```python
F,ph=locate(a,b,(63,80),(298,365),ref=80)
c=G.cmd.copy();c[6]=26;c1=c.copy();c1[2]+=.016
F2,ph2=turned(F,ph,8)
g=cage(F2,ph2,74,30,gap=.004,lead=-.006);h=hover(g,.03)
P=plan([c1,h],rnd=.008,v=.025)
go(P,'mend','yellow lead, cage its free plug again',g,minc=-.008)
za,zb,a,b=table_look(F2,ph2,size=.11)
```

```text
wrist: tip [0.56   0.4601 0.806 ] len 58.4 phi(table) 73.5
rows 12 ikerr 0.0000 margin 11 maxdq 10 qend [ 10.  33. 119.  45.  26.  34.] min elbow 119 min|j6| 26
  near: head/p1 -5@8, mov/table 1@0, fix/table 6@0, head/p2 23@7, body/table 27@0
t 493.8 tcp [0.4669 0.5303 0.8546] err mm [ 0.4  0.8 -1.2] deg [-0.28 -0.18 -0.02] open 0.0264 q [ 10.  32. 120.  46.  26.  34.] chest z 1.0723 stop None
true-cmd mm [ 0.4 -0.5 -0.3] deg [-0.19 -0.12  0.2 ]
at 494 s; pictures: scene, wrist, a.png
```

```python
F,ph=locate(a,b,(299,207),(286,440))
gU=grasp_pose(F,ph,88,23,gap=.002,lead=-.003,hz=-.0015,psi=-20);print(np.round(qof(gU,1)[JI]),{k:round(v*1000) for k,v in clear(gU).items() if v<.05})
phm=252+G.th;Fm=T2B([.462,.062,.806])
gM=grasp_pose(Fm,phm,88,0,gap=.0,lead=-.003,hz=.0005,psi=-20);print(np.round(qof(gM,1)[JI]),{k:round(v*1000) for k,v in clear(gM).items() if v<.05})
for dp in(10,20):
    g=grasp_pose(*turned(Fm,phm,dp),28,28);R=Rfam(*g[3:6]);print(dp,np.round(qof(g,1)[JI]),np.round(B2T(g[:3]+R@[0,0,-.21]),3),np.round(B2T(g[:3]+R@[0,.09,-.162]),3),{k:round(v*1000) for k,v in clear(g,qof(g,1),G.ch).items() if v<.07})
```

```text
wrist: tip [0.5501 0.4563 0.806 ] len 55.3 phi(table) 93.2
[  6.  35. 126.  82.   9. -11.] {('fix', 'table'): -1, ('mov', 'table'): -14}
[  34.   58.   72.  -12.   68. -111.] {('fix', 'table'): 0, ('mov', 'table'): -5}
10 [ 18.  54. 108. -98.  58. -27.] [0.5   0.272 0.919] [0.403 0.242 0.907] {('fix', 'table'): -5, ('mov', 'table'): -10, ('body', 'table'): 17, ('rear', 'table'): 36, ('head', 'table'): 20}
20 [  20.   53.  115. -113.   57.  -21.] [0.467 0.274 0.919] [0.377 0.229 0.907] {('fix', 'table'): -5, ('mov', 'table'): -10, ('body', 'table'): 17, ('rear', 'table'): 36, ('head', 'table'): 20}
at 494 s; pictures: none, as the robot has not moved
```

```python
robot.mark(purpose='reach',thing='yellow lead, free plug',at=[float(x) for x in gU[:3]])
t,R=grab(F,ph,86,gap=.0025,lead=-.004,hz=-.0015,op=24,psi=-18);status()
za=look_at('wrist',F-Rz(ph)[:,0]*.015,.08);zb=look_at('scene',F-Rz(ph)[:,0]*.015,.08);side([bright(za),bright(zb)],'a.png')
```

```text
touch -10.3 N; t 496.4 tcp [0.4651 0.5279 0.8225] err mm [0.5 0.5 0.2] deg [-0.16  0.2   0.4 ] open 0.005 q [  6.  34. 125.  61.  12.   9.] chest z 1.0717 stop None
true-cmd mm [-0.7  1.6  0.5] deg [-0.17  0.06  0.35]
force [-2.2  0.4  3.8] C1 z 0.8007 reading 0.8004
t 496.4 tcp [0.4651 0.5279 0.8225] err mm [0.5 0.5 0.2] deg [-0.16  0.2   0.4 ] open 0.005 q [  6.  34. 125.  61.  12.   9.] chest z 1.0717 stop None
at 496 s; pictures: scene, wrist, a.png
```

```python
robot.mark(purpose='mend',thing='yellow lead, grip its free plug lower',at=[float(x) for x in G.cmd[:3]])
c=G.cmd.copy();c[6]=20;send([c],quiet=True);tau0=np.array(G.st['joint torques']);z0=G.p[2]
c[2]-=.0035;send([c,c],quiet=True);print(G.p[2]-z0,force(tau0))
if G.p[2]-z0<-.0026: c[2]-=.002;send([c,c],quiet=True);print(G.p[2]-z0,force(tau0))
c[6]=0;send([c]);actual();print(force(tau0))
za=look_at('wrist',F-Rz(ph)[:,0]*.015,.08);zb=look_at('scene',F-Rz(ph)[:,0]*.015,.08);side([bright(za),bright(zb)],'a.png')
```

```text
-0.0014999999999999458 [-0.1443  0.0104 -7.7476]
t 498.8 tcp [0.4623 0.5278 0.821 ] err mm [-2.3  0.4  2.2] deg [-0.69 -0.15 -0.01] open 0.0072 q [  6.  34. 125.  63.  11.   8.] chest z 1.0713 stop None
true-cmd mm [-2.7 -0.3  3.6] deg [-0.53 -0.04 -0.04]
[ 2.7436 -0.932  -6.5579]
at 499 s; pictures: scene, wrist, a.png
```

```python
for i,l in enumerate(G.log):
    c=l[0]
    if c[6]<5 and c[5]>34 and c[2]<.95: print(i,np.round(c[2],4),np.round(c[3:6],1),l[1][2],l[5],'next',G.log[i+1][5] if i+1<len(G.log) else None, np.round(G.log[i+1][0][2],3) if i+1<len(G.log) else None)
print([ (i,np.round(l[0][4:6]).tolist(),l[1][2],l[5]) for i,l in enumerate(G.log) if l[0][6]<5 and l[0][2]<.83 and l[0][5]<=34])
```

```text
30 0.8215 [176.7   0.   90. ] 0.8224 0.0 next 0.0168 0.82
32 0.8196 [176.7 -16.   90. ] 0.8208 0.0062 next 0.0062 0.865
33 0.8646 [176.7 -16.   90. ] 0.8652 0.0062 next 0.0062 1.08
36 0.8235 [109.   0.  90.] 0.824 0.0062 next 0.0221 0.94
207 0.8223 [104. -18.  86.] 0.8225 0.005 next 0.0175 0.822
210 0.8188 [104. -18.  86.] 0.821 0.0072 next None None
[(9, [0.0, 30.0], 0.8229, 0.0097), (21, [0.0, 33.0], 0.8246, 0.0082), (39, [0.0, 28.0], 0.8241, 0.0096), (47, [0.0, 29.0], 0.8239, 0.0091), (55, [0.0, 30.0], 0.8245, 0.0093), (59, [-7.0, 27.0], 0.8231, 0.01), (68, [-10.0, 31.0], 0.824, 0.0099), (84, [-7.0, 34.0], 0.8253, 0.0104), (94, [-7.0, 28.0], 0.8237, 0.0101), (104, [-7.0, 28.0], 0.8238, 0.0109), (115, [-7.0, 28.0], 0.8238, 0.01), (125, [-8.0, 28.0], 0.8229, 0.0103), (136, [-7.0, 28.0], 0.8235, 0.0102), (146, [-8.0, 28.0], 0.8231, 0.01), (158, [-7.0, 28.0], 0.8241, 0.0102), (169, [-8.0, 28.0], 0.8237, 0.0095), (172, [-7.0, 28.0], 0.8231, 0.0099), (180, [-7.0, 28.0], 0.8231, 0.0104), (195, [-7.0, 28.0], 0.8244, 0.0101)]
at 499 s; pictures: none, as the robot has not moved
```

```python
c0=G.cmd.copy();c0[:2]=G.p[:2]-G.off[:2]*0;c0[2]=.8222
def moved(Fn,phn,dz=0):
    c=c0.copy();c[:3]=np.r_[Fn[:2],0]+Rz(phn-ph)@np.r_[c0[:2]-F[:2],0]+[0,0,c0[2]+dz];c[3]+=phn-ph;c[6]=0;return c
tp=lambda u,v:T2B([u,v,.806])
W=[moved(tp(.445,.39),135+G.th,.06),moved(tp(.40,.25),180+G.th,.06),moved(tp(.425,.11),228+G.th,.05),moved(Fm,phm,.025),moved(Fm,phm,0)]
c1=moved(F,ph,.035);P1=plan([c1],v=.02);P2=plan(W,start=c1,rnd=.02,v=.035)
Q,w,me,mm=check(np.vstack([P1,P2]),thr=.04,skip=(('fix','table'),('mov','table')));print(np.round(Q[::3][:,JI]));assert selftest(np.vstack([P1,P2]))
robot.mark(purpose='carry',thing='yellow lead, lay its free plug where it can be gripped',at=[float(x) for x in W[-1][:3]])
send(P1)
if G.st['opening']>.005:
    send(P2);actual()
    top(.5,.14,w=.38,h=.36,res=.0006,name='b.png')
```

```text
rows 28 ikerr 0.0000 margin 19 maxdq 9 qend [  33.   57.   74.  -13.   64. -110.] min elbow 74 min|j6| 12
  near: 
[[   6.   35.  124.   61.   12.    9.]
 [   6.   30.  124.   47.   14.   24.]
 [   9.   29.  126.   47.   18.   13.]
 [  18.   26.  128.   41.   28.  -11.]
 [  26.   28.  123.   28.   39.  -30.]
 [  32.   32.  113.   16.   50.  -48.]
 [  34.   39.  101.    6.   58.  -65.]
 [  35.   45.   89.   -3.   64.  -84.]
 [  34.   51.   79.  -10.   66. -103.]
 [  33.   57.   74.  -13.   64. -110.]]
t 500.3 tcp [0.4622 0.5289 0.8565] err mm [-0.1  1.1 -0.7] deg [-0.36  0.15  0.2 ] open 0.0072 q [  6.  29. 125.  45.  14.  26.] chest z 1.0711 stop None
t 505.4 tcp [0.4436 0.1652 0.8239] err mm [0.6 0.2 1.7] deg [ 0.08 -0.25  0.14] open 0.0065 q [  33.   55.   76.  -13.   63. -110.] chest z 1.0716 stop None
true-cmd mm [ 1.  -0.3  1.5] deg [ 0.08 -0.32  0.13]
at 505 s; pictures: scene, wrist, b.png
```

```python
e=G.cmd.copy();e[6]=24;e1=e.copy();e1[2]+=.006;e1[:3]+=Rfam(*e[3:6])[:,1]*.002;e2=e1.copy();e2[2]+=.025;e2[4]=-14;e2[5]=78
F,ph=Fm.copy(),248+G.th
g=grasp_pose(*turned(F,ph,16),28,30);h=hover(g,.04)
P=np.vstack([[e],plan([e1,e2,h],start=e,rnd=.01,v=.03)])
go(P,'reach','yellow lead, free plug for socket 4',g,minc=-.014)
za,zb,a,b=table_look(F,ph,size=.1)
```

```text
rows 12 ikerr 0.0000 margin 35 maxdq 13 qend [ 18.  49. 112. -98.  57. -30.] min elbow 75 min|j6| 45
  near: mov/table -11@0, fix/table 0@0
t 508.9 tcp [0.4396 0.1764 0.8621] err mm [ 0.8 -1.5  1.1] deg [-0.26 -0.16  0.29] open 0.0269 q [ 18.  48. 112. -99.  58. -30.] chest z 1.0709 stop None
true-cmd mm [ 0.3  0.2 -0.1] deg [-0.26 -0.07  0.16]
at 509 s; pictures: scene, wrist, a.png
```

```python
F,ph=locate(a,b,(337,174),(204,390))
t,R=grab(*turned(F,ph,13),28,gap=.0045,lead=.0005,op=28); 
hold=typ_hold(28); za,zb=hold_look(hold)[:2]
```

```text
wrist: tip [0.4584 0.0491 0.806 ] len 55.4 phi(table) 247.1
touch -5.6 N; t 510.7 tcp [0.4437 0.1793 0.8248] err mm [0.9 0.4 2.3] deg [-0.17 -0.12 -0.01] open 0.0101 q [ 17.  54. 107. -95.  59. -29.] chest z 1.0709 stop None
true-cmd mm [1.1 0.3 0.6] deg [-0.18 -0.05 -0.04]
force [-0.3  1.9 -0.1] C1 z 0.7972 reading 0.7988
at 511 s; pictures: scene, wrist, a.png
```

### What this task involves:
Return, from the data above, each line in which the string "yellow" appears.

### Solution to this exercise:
go(P,'mend','yellow lead, cage its free plug again',g,minc=-.008)
robot.mark(purpose='reach',thing='yellow lead, free plug',at=[float(x) for x in gU[:3]])
robot.mark(purpose='mend',thing='yellow lead, grip its free plug lower',at=[float(x) for x in G.cmd[:3]])
robot.mark(purpose='carry',thing='yellow lead, lay its free plug where it can be gripped',at=[float(x) for x in W[-1][:3]])
go(P,'reach','yellow lead, free plug for socket 4',g,minc=-.014)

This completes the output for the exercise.